Charles Pierre Péguy was born in 1873 in Orléans. He attended the École normale supérieure, which gave him a lifelong distaste for French intellectuals; he left without formally graduating. Instead he threw himself into practical socialism. He was a vehement Dreyfusard. When he married in 1897, he started a small publishing house. This didn't quite work the way he hoped, but it did eventually lead to his founding of a literary magazine, La Cahiers de la Quinziane, in 1900. The magazine played a role in pushing Péguy away from socialism; it gave him an independence and critical distance from the major players in French socialist that grew over time. Maintaining it kept him in continual financial difficulties, but it also gave him a venue for publishing his works, and was helped out by his literary friends occasionally giving him their own works to publish in it. All of this came to an end with the First World War; he became a lieutenant in the French Army and died from a shot in the head on September 5, 1914 on the first day of the First Battle of the Marne, before his company had even reached the battle, perhaps having been ambushed by the Germans.

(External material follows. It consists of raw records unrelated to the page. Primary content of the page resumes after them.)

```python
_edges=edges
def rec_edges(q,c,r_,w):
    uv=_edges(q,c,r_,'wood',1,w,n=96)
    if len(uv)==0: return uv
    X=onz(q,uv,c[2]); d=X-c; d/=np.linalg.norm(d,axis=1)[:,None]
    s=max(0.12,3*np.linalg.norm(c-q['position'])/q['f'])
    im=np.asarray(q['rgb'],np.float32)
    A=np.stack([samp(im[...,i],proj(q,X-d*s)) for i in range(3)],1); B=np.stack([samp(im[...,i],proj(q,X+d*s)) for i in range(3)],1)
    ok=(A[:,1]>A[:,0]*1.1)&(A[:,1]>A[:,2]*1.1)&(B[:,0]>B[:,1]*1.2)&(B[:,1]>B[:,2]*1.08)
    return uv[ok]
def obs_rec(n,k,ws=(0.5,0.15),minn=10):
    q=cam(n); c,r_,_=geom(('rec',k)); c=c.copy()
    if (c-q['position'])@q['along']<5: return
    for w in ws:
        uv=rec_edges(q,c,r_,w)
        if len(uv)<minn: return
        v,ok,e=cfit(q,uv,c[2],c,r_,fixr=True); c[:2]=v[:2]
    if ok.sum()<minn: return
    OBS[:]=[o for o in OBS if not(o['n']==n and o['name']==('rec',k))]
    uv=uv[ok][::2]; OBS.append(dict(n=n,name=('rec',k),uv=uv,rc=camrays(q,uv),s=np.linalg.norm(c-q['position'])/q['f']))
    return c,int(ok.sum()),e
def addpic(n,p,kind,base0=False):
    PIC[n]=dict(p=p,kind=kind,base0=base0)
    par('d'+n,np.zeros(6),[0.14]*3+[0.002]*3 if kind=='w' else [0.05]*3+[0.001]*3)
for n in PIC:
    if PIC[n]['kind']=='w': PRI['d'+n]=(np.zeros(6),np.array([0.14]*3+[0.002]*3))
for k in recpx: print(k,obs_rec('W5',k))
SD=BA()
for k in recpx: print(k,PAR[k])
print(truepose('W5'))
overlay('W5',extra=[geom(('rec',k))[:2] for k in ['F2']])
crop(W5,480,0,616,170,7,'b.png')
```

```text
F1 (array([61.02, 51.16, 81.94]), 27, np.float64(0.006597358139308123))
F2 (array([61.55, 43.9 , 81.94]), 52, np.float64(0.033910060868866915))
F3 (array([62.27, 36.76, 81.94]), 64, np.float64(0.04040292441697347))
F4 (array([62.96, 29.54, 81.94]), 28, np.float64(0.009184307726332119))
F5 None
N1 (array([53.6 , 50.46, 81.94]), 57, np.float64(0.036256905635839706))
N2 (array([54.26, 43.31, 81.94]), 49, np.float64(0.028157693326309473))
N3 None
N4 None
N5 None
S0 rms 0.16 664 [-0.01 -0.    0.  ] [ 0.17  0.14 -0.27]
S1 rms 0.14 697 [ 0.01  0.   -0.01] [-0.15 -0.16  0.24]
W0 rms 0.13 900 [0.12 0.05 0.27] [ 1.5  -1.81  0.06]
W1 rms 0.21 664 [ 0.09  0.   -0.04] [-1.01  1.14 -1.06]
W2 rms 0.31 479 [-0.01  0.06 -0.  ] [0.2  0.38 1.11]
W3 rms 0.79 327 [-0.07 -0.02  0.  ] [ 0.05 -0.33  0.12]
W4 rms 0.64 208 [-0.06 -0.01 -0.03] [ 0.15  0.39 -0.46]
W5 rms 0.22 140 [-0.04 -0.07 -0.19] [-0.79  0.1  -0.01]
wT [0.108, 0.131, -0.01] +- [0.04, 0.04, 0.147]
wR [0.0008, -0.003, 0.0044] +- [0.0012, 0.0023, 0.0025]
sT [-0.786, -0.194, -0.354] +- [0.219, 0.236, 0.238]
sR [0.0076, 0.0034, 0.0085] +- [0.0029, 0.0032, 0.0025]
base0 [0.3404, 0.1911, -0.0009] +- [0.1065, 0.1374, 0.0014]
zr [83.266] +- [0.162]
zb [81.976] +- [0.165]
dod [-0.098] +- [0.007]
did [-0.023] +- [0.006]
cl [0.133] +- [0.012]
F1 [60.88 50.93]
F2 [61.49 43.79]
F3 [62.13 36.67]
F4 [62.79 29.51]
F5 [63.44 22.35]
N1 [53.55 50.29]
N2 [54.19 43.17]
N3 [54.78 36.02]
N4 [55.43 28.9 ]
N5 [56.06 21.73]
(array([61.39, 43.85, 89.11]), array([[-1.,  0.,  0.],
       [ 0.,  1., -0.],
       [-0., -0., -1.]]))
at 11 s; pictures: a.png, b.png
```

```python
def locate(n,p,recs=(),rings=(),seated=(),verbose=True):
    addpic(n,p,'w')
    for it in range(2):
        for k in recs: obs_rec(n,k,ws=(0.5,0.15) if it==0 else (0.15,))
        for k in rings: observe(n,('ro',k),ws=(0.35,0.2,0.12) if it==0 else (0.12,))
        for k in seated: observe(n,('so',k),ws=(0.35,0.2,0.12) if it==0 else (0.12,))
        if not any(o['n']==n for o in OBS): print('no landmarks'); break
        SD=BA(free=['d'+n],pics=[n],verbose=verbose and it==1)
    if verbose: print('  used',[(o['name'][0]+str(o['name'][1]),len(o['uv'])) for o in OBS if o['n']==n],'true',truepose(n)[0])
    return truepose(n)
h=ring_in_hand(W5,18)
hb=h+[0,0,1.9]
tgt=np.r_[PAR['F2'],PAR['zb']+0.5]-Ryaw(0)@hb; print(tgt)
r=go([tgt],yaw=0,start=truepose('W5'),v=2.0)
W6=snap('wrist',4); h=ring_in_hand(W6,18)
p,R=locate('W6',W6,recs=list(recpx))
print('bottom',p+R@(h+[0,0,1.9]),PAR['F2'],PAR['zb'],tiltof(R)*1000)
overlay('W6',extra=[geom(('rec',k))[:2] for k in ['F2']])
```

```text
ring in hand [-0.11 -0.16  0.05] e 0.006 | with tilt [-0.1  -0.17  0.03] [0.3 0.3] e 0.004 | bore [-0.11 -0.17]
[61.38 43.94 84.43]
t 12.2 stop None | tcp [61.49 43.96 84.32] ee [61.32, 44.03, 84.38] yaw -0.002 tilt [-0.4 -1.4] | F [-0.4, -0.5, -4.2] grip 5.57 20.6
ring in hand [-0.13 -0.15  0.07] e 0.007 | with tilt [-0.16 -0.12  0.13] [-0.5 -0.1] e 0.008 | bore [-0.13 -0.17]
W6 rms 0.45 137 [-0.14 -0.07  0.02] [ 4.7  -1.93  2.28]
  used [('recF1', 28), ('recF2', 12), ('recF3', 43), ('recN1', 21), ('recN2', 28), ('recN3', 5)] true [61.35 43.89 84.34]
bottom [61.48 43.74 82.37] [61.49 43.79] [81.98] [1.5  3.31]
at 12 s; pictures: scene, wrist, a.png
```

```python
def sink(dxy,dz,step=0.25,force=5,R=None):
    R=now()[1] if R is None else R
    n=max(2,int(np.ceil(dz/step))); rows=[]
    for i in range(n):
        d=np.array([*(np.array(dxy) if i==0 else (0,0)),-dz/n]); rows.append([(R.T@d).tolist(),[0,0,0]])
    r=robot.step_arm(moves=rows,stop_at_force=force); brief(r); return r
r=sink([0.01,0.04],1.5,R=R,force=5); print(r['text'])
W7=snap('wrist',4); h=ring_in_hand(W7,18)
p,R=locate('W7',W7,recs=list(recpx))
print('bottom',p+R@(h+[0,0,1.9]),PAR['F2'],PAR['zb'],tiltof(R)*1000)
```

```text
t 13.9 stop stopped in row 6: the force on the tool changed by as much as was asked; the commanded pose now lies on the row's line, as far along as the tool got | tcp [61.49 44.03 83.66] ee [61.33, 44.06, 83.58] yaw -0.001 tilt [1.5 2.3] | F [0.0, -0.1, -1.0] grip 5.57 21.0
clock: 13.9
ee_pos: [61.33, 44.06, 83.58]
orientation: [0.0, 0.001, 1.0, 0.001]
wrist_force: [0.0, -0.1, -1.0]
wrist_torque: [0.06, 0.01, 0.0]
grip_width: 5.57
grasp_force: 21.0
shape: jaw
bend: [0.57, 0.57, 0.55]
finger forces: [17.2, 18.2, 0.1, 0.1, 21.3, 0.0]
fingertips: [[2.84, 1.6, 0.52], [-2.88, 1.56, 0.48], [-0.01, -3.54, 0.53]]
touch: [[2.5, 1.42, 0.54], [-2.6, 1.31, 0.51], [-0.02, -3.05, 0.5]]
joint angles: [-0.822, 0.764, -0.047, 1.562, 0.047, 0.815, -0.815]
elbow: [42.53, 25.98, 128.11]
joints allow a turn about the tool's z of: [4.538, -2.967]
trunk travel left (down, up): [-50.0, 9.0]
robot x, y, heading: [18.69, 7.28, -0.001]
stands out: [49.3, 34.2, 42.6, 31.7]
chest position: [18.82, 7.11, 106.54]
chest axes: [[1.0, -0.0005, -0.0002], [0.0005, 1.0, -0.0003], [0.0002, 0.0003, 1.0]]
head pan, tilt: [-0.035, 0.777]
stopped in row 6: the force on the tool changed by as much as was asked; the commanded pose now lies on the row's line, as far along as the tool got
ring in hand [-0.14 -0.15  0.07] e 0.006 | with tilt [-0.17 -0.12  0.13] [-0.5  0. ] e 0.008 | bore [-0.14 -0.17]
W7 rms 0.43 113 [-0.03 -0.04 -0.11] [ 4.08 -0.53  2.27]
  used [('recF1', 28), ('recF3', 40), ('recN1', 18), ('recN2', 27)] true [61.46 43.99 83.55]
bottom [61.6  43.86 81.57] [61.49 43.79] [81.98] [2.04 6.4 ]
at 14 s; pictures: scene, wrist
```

Péguy spent much of his life as an agnostic with loosely Catholic aesthetic interests, mostly tied to his French patriotism, then the last part of his life he 're-became' (in his words) a Catholic, although he was usually non-practicing. (At the time there were lots of French Catholics who were firmly Catholic as to belief but only very occasionally attended church and whose Catholic practices were sporadic and unsystematic at best. Many of these cultural Catholics -- more than merely nominal, devout after a fashion with a devotion that mingled with French patriotism, but not very active at all in the actual liturgical life of the Church -- would wake to play a significant role in the post-War religious revival in France, but Péguy, of course, did not survive to see it.) As is sometimes the case with French Catholics, he became massively more critical of the Church after his explicit turn to Catholicism. He started writing poetry about the time he 're-became' Catholic; he had up to that point been mostly an essayist.
The fortnightly book is a selection of his poetry, The Mystery of the Holy Innocents and Other Poems, translated by Pansy Pakenham.